Augusto Magli

Personal information
- Full name: Augusto Magli
- Date of birth: 9 March 1923
- Place of birth: Molinella, Italy
- Date of death: 1 November 1998 (aged 75)
- Place of death: São Paulo, Brazil
- Height: 1.78 m (5 ft 10 in)
- Position(s): Midfielder

Senior career*
- Years: Team / Apps / (Gls)
- 1939–1941: Molinella / 1 / (0)
- 1941–1943: Fiorentina / 3 / (0)
- 1944: Bologna / 1 / (0)
- 1945–1954: Fiorentina / 244 / (3)
- 1954–1957: Udinese / 85 / (3)
- 1957–1958: Roma / 31 / (1)

International career
- 1950: Italy / 1 / (0)
- 1950: Italy B / 1 / (0)

= Augusto Magli =

Italian footballer (1923-1998)

Augusto Magli (/it/; 9 March 1923 – 1 November 1998) was an Italian footballer who played as a midfielder.

==Club career==
Nicknamed 'Mancino', Augusto Magli made his debut in Serie A when he was 17 years old with Fiorentina and played for the Florence side until 1954, just after reaching 30 years of age.
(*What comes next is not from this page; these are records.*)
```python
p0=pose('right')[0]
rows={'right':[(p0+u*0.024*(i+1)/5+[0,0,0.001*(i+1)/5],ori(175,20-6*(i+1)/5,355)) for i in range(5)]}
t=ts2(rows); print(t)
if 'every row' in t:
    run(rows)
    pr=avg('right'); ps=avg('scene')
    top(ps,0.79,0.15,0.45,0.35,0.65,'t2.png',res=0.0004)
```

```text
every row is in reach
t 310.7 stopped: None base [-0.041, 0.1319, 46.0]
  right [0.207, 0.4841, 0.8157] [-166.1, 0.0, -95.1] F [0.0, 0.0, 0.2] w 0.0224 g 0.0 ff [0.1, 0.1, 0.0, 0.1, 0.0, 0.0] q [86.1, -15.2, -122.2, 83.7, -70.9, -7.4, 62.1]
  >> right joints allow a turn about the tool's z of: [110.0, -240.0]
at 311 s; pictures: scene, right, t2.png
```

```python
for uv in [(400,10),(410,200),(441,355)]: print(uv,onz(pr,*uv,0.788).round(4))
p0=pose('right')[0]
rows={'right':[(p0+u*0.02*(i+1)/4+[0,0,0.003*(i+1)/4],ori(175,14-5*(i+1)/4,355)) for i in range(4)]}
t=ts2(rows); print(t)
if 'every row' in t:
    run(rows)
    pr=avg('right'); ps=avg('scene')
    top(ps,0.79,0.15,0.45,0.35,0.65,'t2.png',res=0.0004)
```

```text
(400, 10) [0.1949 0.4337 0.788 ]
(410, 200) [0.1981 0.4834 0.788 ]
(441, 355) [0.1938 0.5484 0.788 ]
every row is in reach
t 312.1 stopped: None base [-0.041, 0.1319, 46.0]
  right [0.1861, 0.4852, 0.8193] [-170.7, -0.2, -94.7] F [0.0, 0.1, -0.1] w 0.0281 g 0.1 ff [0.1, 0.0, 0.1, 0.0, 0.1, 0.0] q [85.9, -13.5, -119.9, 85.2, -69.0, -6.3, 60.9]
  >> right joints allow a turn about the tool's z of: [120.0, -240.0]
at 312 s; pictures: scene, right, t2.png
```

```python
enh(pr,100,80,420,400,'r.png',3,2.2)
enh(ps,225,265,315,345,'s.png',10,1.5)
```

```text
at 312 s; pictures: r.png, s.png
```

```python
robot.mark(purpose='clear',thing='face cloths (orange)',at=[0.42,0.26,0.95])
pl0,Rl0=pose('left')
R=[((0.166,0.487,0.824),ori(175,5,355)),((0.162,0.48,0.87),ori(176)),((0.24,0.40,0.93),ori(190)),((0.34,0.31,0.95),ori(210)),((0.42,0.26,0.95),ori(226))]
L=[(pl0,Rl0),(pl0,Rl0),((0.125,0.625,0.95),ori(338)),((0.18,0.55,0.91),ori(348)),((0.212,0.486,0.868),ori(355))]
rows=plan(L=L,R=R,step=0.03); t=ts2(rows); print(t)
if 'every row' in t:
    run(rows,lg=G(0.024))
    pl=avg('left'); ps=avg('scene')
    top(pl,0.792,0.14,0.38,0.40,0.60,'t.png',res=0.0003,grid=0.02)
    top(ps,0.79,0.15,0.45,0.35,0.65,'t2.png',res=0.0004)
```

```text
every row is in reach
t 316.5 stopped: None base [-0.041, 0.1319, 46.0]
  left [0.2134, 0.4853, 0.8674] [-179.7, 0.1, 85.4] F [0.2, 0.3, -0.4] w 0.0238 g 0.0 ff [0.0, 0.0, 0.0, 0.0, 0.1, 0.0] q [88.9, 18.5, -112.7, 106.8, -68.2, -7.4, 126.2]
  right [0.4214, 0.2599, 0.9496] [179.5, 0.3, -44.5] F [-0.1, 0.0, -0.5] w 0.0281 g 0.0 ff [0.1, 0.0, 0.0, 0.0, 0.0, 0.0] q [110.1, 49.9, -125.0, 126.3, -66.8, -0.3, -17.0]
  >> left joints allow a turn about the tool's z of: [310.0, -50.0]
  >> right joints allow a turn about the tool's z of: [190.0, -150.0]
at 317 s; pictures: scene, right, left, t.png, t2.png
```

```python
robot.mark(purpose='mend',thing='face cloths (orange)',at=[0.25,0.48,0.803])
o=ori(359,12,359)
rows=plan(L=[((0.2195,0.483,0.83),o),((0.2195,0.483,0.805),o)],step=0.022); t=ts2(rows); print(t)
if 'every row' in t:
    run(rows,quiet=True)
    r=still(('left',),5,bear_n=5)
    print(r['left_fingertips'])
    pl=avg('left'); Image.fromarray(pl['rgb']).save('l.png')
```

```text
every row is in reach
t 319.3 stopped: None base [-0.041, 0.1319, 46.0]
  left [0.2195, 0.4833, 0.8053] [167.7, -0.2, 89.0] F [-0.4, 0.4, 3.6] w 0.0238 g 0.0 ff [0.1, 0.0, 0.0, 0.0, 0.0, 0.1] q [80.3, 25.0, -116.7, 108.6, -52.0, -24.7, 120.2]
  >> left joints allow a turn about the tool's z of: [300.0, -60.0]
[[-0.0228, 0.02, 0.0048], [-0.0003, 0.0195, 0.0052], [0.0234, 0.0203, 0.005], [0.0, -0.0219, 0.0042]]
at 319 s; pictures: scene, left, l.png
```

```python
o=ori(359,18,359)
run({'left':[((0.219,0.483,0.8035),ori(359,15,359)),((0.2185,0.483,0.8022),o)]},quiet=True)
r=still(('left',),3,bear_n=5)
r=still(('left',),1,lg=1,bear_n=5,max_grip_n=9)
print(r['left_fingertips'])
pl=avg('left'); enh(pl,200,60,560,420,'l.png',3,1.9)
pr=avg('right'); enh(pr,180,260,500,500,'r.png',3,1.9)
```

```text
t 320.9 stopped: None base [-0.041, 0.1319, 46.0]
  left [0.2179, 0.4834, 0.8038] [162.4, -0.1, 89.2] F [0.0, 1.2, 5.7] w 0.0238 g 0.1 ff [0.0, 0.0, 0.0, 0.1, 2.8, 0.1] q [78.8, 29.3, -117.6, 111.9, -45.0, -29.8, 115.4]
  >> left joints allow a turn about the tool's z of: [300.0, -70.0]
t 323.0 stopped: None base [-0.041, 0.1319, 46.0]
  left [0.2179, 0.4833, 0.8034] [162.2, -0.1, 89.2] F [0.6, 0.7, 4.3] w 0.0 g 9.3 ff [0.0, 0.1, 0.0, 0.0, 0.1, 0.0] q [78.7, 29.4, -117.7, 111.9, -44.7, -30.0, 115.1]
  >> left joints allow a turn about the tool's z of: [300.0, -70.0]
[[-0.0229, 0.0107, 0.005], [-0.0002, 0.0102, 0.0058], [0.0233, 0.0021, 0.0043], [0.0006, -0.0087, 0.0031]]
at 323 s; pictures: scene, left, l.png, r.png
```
At Fiorentina he became the club's star player, although unfortunately they were a mid-table team in those years. He then left Fiorentina for Udinese which finished in second place behind A.C. Milan in Serie A during the 1954–55 season. He then retired at the age of 35 after playing for Roma.

==International career==
Magli made his only appearance for the national team at the 1950 World Cup in the opening match against Sweden.